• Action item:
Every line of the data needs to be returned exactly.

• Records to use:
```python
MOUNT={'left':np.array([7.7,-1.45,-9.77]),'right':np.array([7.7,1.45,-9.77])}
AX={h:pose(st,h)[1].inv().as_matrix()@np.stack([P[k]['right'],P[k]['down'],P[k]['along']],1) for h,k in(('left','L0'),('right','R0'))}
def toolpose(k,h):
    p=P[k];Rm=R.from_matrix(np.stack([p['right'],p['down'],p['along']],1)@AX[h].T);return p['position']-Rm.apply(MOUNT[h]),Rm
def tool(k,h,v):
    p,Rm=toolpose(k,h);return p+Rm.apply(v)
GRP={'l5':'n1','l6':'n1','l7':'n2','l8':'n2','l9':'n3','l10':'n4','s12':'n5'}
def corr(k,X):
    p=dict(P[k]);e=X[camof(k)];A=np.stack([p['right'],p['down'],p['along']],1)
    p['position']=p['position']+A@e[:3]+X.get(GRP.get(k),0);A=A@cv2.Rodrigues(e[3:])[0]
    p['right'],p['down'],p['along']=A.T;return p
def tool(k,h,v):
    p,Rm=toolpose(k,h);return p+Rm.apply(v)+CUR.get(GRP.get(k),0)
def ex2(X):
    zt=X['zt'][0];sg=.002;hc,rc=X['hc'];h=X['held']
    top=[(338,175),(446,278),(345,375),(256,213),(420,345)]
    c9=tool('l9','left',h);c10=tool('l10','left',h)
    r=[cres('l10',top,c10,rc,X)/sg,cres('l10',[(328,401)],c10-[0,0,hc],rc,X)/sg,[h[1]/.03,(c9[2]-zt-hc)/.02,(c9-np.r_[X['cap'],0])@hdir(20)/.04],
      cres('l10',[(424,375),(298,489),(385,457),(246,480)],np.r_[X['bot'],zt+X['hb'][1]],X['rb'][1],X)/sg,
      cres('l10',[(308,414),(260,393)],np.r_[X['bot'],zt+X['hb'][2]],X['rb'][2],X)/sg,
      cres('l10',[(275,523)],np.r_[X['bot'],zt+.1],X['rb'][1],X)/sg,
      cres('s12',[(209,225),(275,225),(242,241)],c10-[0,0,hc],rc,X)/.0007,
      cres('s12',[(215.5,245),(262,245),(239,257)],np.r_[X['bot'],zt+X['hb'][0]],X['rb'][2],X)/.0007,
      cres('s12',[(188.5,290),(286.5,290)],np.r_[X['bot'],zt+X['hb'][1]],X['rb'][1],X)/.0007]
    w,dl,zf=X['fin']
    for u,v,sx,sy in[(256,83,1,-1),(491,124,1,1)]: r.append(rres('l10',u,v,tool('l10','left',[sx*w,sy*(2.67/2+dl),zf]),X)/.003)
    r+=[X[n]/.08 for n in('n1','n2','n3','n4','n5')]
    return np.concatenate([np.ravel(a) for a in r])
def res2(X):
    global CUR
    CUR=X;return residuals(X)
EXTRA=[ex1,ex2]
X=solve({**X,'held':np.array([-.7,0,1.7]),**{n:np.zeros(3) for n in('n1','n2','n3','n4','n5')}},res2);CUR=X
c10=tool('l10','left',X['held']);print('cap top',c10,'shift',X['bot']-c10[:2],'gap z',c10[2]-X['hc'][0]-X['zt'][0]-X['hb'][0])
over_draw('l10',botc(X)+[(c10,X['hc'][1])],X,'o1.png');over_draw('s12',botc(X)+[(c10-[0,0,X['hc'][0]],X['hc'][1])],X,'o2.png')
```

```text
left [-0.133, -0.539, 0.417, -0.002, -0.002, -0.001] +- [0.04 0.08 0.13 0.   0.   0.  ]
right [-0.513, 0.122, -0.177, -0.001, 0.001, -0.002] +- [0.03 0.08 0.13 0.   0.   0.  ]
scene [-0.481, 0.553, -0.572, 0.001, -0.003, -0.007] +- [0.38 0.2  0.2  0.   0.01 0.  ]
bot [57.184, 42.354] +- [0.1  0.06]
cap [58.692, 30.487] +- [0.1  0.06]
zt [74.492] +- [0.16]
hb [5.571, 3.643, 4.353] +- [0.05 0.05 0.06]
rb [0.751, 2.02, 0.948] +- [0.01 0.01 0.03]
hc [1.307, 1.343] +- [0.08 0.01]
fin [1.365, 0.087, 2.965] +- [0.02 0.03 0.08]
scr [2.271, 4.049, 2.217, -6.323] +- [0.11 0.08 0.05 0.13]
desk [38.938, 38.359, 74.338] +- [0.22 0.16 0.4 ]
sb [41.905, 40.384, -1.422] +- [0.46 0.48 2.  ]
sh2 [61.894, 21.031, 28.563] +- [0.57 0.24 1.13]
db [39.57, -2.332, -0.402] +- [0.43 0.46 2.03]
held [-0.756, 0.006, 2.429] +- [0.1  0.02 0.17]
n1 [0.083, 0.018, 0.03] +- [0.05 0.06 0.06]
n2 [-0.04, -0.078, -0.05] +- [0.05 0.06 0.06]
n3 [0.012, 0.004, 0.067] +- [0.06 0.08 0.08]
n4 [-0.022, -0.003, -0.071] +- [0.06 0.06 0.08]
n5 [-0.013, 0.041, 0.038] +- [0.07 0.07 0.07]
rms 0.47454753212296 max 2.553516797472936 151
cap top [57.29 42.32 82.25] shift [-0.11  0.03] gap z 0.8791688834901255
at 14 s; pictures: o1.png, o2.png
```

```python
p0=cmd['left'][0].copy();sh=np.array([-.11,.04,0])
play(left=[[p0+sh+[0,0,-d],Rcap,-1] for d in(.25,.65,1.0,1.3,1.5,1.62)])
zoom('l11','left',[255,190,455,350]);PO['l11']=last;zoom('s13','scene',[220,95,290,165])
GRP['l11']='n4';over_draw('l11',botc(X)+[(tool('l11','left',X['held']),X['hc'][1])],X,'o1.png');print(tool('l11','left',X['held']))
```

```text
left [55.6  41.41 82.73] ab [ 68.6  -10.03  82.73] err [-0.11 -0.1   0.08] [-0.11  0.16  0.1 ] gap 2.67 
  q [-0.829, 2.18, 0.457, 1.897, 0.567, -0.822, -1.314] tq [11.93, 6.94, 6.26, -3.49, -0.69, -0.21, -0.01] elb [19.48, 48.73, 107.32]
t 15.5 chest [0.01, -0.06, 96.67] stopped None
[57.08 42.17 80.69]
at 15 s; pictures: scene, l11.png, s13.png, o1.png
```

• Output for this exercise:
```python
MOUNT={'left':np.array([7.7,-1.45,-9.77]),'right':np.array([7.7,1.45,-9.77])}
AX={h:pose(st,h)[1].inv().as_matrix()@np.stack([P[k]['right'],P[k]['down'],P[k]['along']],1) for h,k in(('left','L0'),('right','R0'))}
def toolpose(k,h):
    p=P[k];Rm=R.from_matrix(np.stack([p['right'],p['down'],p['along']],1)@AX[h].T);return p['position']-Rm.apply(MOUNT[h]),Rm
def tool(k,h,v):
    p,Rm=toolpose(k,h);return p+Rm.apply(v)
GRP={'l5':'n1','l6':'n1','l7':'n2','l8':'n2','l9':'n3','l10':'n4','s12':'n5'}
def corr(k,X):
    p=dict(P[k]);e=X[camof(k)];A=np.stack([p['right'],p['down'],p['along']],1)
    p['position']=p['position']+A@e[:3]+X.get(GRP.get(k),0);A=A@cv2.Rodrigues(e[3:])[0]
    p['right'],p['down'],p['along']=A.T;return p
def tool(k,h,v):
    p,Rm=toolpose(k,h);return p+Rm.apply(v)+CUR.get(GRP.get(k),0)
def ex2(X):
    zt=X['zt'][0];sg=.002;hc,rc=X['hc'];h=X['held']
    top=[(338,175),(446,278),(345,375),(256,213),(420,345)]
    c9=tool('l9','left',h);c10=tool('l10','left',h)
    r=[cres('l10',top,c10,rc,X)/sg,cres('l10',[(328,401)],c10-[0,0,hc],rc,X)/sg,[h[1]/.03,(c9[2]-zt-hc)/.02,(c9-np.r_[X['cap'],0])@hdir(20)/.04],
      cres('l10',[(424,375),(298,489),(385,457),(246,480)],np.r_[X['bot'],zt+X['hb'][1]],X['rb'][1],X)/sg,
      cres('l10',[(308,414),(260,393)],np.r_[X['bot'],zt+X['hb'][2]],X['rb'][2],X)/sg,
      cres('l10',[(275,523)],np.r_[X['bot'],zt+.1],X['rb'][1],X)/sg,
      cres('s12',[(209,225),(275,225),(242,241)],c10-[0,0,hc],rc,X)/.0007,
      cres('s12',[(215.5,245),(262,245),(239,257)],np.r_[X['bot'],zt+X['hb'][0]],X['rb'][2],X)/.0007,
      cres('s12',[(188.5,290),(286.5,290)],np.r_[X['bot'],zt+X['hb'][1]],X['rb'][1],X)/.0007]
    w,dl,zf=X['fin']
    for u,v,sx,sy in[(256,83,1,-1),(491,124,1,1)]: r.append(rres('l10',u,v,tool('l10','left',[sx*w,sy*(2.67/2+dl),zf]),X)/.003)
    r+=[X[n]/.08 for n in('n1','n2','n3','n4','n5')]
    return np.concatenate([np.ravel(a) for a in r])
def res2(X):
    global CUR
    CUR=X;return residuals(X)
EXTRA=[ex1,ex2]
X=solve({**X,'held':np.array([-.7,0,1.7]),**{n:np.zeros(3) for n in('n1','n2','n3','n4','n5')}},res2);CUR=X
c10=tool('l10','left',X['held']);print('cap top',c10,'shift',X['bot']-c10[:2],'gap z',c10[2]-X['hc'][0]-X['zt'][0]-X['hb'][0])
over_draw('l10',botc(X)+[(c10,X['hc'][1])],X,'o1.png');over_draw('s12',botc(X)+[(c10-[0,0,X['hc'][0]],X['hc'][1])],X,'o2.png')
```

```text
left [-0.133, -0.539, 0.417, -0.002, -0.002, -0.001] +- [0.04 0.08 0.13 0.   0.   0.  ]
right [-0.513, 0.122, -0.177, -0.001, 0.001, -0.002] +- [0.03 0.08 0.13 0.   0.   0.  ]
scene [-0.481, 0.553, -0.572, 0.001, -0.003, -0.007] +- [0.38 0.2  0.2  0.   0.01 0.  ]
bot [57.184, 42.354] +- [0.1  0.06]
cap [58.692, 30.487] +- [0.1  0.06]
zt [74.492] +- [0.16]
hb [5.571, 3.643, 4.353] +- [0.05 0.05 0.06]
rb [0.751, 2.02, 0.948] +- [0.01 0.01 0.03]
hc [1.307, 1.343] +- [0.08 0.01]
fin [1.365, 0.087, 2.965] +- [0.02 0.03 0.08]
scr [2.271, 4.049, 2.217, -6.323] +- [0.11 0.08 0.05 0.13]
desk [38.938, 38.359, 74.338] +- [0.22 0.16 0.4 ]
sb [41.905, 40.384, -1.422] +- [0.46 0.48 2.  ]
sh2 [61.894, 21.031, 28.563] +- [0.57 0.24 1.13]
db [39.57, -2.332, -0.402] +- [0.43 0.46 2.03]
held [-0.756, 0.006, 2.429] +- [0.1  0.02 0.17]
n1 [0.083, 0.018, 0.03] +- [0.05 0.06 0.06]
n2 [-0.04, -0.078, -0.05] +- [0.05 0.06 0.06]
n3 [0.012, 0.004, 0.067] +- [0.06 0.08 0.08]
n4 [-0.022, -0.003, -0.071] +- [0.06 0.06 0.08]
n5 [-0.013, 0.041, 0.038] +- [0.07 0.07 0.07]
rms 0.47454753212296 max 2.553516797472936 151
cap top [57.29 42.32 82.25] shift [-0.11  0.03] gap z 0.8791688834901255
at 14 s; pictures: o1.png, o2.png
```

```python
p0=cmd['left'][0].copy();sh=np.array([-.11,.04,0])
play(left=[[p0+sh+[0,0,-d],Rcap,-1] for d in(.25,.65,1.0,1.3,1.5,1.62)])
zoom('l11','left',[255,190,455,350]);PO['l11']=last;zoom('s13','scene',[220,95,290,165])
GRP['l11']='n4';over_draw('l11',botc(X)+[(tool('l11','left',X['held']),X['hc'][1])],X,'o1.png');print(tool('l11','left',X['held']))
```

```text
left [55.6  41.41 82.73] ab [ 68.6  -10.03  82.73] err [-0.11 -0.1   0.08] [-0.11  0.16  0.1 ] gap 2.67 
  q [-0.829, 2.18, 0.457, 1.897, 0.567, -0.822, -1.314] tq [11.93, 6.94, 6.26, -3.49, -0.69, -0.21, -0.01] elb [19.48, 48.73, 107.32]
t 15.5 chest [0.01, -0.06, 96.67] stopped None
[57.08 42.17 80.69]
at 15 s; pictures: scene, l11.png, s13.png, o1.png
```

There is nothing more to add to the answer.